I am on a flight, watching a movie called “Liberal Arts.” I am unhappy. The protagonist is playing a young Woody Allen-type, full of self-doubt and with no personal intentions (albeit with less wit). Instead, he runs into people who change his life, while he ruminates and reacts.
This liberal arts graduate has returned to his old college to attend the retirement dinner of his second-favorite professor. He passively meets a young woman who is inexplicably drawn to him. They become infatuated with each other, while I am irritated at his stumbling and foot dragging. Then he criticizes the young woman for enjoying vampire books. He rants about the lack of taste in people who read such trash, trite and trivial books with no meaning.
Yet the movie itself is a vampire book, full of clichés. The cliché is the adult adolescent, a theme all to familiar in movies. That theme is something that offends me, because I heartily dislike “heroes” who are reactive and passive. He drives with his foot on the brake throughout the movie. Three separate characters behave in completely unbelievable ways, courting this annoyingly passive character to bring out his true calling. He is the Reluctant Hero. Joe Campbell has corrupted generations of screenwriters. I don’t think they really understand Campbell.

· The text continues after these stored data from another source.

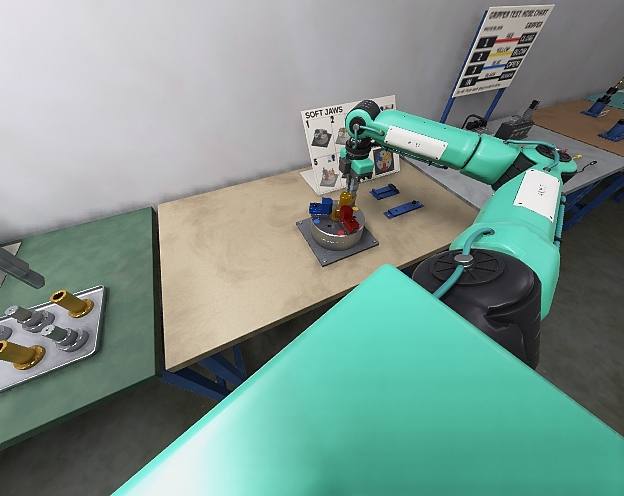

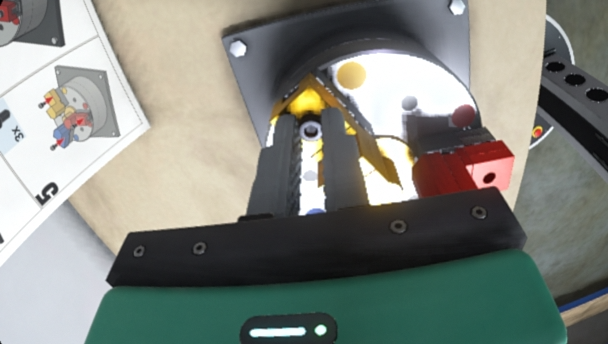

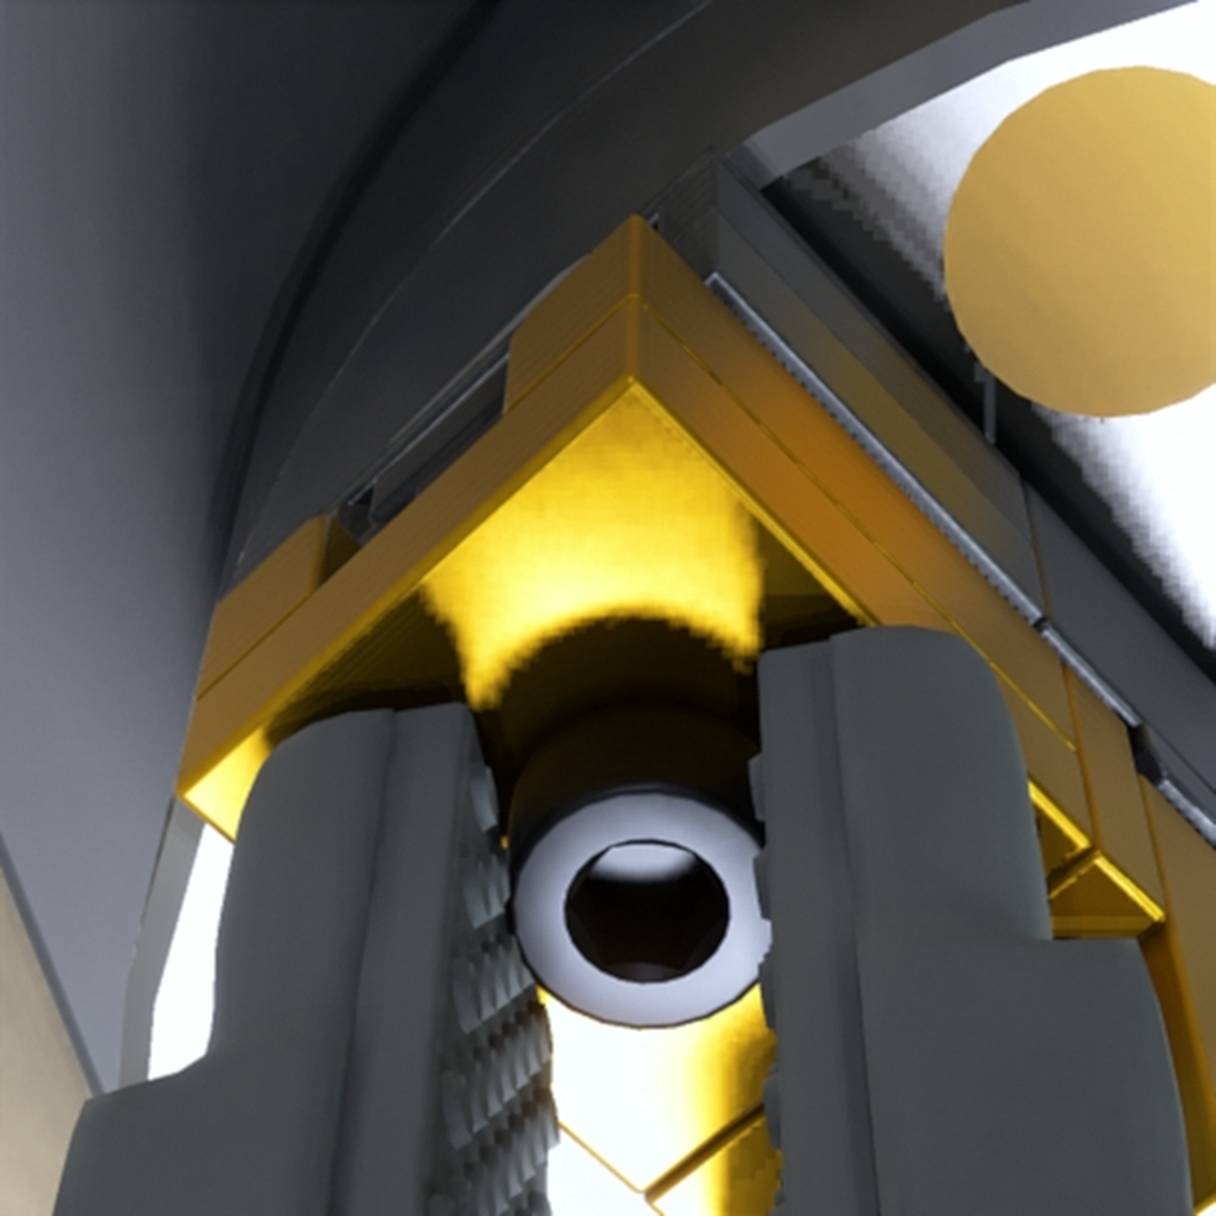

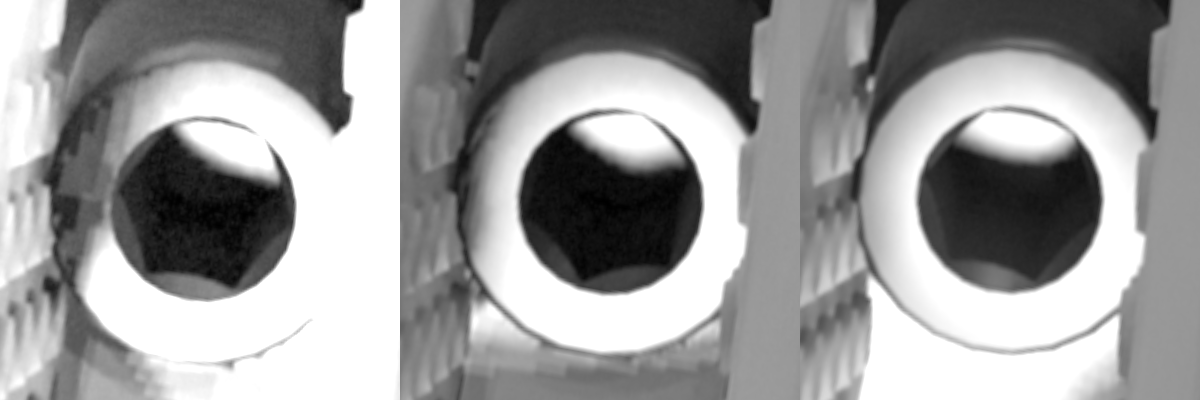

Which brings me to the point of this posting. Some new research found that people who (1) identify their core values, and (2) write about why they believe in them, why they hold to them, are less defensive and learn more in life.

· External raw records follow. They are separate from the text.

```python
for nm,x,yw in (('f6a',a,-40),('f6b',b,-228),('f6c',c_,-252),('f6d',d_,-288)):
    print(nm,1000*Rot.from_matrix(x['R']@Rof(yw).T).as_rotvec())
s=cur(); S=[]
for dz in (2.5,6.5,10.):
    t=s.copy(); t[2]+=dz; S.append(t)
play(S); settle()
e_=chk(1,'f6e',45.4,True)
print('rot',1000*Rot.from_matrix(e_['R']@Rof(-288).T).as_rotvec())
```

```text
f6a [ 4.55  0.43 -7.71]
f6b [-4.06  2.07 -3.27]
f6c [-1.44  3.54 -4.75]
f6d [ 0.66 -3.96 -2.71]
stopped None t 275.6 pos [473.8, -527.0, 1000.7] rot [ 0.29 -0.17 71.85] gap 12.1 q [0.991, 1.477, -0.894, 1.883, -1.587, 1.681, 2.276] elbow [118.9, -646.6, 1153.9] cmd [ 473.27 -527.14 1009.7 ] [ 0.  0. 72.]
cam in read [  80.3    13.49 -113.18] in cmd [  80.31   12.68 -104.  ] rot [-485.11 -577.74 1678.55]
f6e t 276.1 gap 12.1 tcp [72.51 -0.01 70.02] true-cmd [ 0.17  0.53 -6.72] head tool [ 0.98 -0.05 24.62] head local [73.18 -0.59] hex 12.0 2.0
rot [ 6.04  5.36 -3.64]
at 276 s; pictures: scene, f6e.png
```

Would you like to be more effective? Do you want to learn from adverse situations?
We are faced with two competing drives. On the one hand we need to defend ourselves. Life is risky, full of dangers. We know these dangers, or at least we know there is something called danger that we need to avoid. Someone insulting us is someone we must fight.
Yet we need to learn. We learn so as to become more adaptable. Those who don’t will become food for the predators that watch for fools. Our enemy attacks us at our weakest point, but when we eagerly learn from that, our weakness is transformed into strength. Which will it be? Defensiveness or learning?
Imagine this: You are faced with some kind of feedback about your life direction. The feedback is painful. It suggests to you that you are on the wrong path. If you have affirmed your core values (the point of the research), you are more open. Affirmation develops courage. You learn because your defensiveness is set aside. You are not going to be food for the predators.
Here is a news release about the research.http://bit.ly/VXaB9Y
Bear in mind that the values that one is to rank for this exercise are somewhat arbitrary. I would suggest a substitute. If you haven’t ever done this, take the Values in Action (VIA) survey, a questionnaire that will rank-order twenty-four virtues or talents. They include such things as being conscientious, being brave, and being spiritual. Your personal top five are called “your signature strengths.”
Go to www.authentichappiness.org to take that questionnaire. It is free.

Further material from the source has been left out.